Convention internationale des droits de l’enfant et règlement intérieur

Le vote par le Parlement de la loi instituant une Journée nationale des droits de l’enfant le 20 novembre, vos instructions aux enseignants afin qu’ils informent les enfants sur la convention internationale et les sensibilisent « à leurs droits et obligations » et l’avis du Conseil d’État concernant « le droit d’exprimer et de manifester leurs croyances religieuses à l’intérieur des établissements scolaires » ont amené des équipes pédagogiques à s’interroger sur le respect, dans le cadre de la vie scolaire, des droits et libertés fondamentales accordés aux enfants par la convention.
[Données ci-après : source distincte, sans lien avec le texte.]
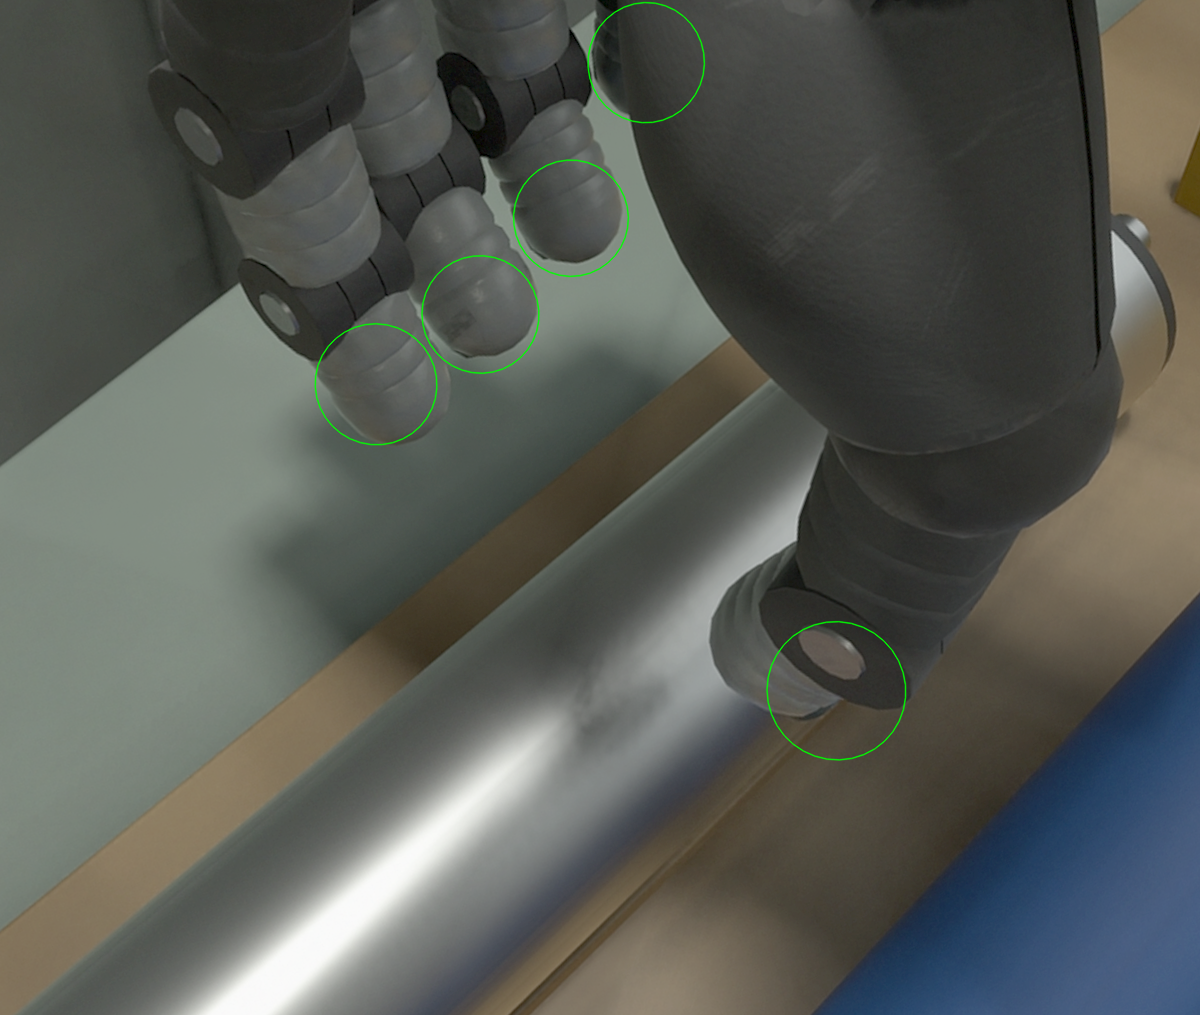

Ne faudrait-il pas, aujourd’hui, prévoir les modalités d’exercice des droits et des obligations dans le règlement intérieur des écoles ?

Cette initiative implique-t-elle une modification du règlement type départemental ?

Réponse du directeur des écoles, Marcel Duhamel, le 30 octobre 1997 :

« S’agissant des droits de l’enfant, la circulaire n° 97-175 du 26 août 1997 parue au bulletin officiel hors-série n°5 du 4 septembre 1997 rappelle à chacun les peines et les sanctions encourues en cas d’abus sexuels sur mineur ».

Cette réponse ne nous apporte aucun élément nouveau. Nous connaissons cette circulaire et ce n’est pas l’objet de notre demande que le directeur des écoles semble délibérément ignorer.

Quel est aujourd’hui le statut du règlement intérieur des écoles maternelles et élémentaires ?

Dans votre circulaire n° 96-103 du 15 avril 1996, relative à l’éducation à la citoyenneté, vous écrivez que le règlement intérieur constituera, pour chaque élève, « l’expression tangible de la règle de droit de la vie quotidienne à l’école ».

Par ailleurs les avis et arrêts du Conseil d’État (avis du 17 novembre 1989 et arrêt du 2 novembre 1992) reconnaissent au règlement intérieur des écoles un statut juridique.

Pouvons-nous aujourd’hui affirmer, aux équipes pédagogiques, que le règlement intérieur, adopté par délibération du conseil d’école, est un texte juridique inscrit dans la hiérarchie des normes à l’échelon des arrêtés et donc soumis au principe de légalité ?

Qui a pouvoir de contrôle administratif des délibérations du conseil d’école ?

L’inspecteur d’académie et l’inspecteur de l’éducation nationale ont-ils compétence pour annuler un acte du conseil d’école pour illégalité ?

Quelles sont les procédures de recours à l’égard des décisions prises par le conseil d’école ?

Aucune réponse écrite à cette question ne nous sera donnée, ni par Ségolène Royal, ni par ses services.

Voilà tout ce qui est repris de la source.